Defenders of segregation and vote denial would hesitate to do to us what they had been inflicting on local African Americans who dared to challenge them—or at least it would be more widely recognized.

The problem was not only the repression of fundamental rights and the prevailing apartheid system in the former Confederate states, but the accommodation to it for practical political reasons by the rest of the country.

Contemporary dimensions of racism are less overt but still problematic. The recent 6-3 vote by the Supreme Court to gut the voting rights act was a denial of history. It may have been motivated only by political partisanship to enable gerrymandering in favor of Republicans. But the consequence is likely to be the loss of at least half the seats held in southern states by African Americans. Racial intent or coincidence?

The rewriting of history in national park exhibits and purging of high-ranking African American military and government leaders suggests a wider reemergence of racist perspectives.

In Riverhead, justifications for no public consideration of the OLA legislation to protect us from ICE may just be adherence to national Republican talking points. However, the impact is overwhelmingly on a specific ethnic/racial population. That Council Member Merrifield can insist mass deportation is not discrimination suggests total blindness to the intentions of the president and Stephen Miller to overcome the displacement of white people in the national population. 

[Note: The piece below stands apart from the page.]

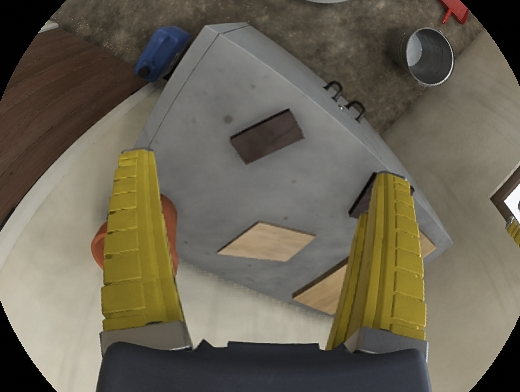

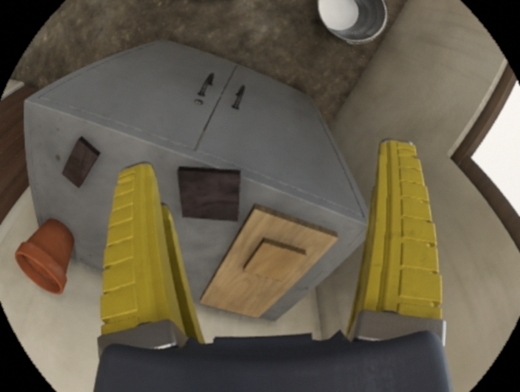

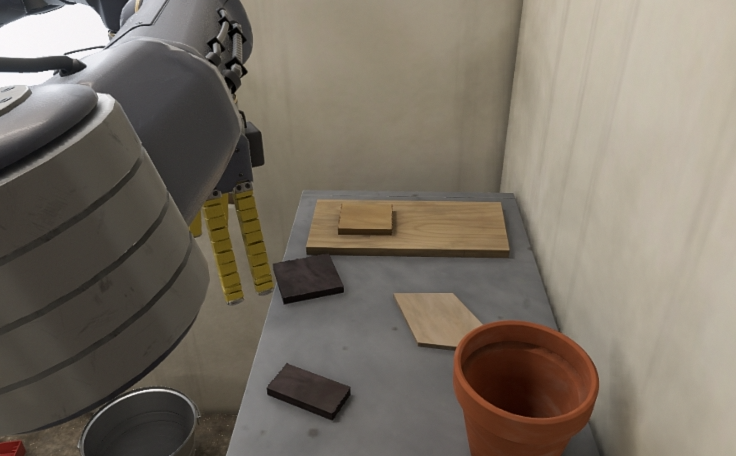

Inability to deal objectively and professionally with the divisive role of Ms. Merrifield with the Anti-Bias Task Force adds to suspicion that the treatment of Mark McLaughlin has a racial dimension. His independent behavior and opinions may simply have displeased Republican elected officials. Yet their multiple efforts to punish him contrast with their previous elevation of his position with the task force and as director of the office of Assembly Member Jodi Giglio. 

Was criticism of his objection to President Trump’s reposting of the Obamas’ online depiction as apes based on suspicion of political disloyalty or on his sounding the alarm about acceptance of racist tropes?

The election of an African American President did not mean the end of racism, but may have triggered its resurgence. It has been rebranded nationally and locally in a last desperate effort to return to an unhappy past. 

An encouraging sign of contrary sentiment in Riverhead is that all six performances at the Suffolk Theater of “To Kill a Mockingbird” were sell outs or nearly so. This treasured account of resistance to racism in the rural South during the Depression is on the library and class room purge list in some parts of our country.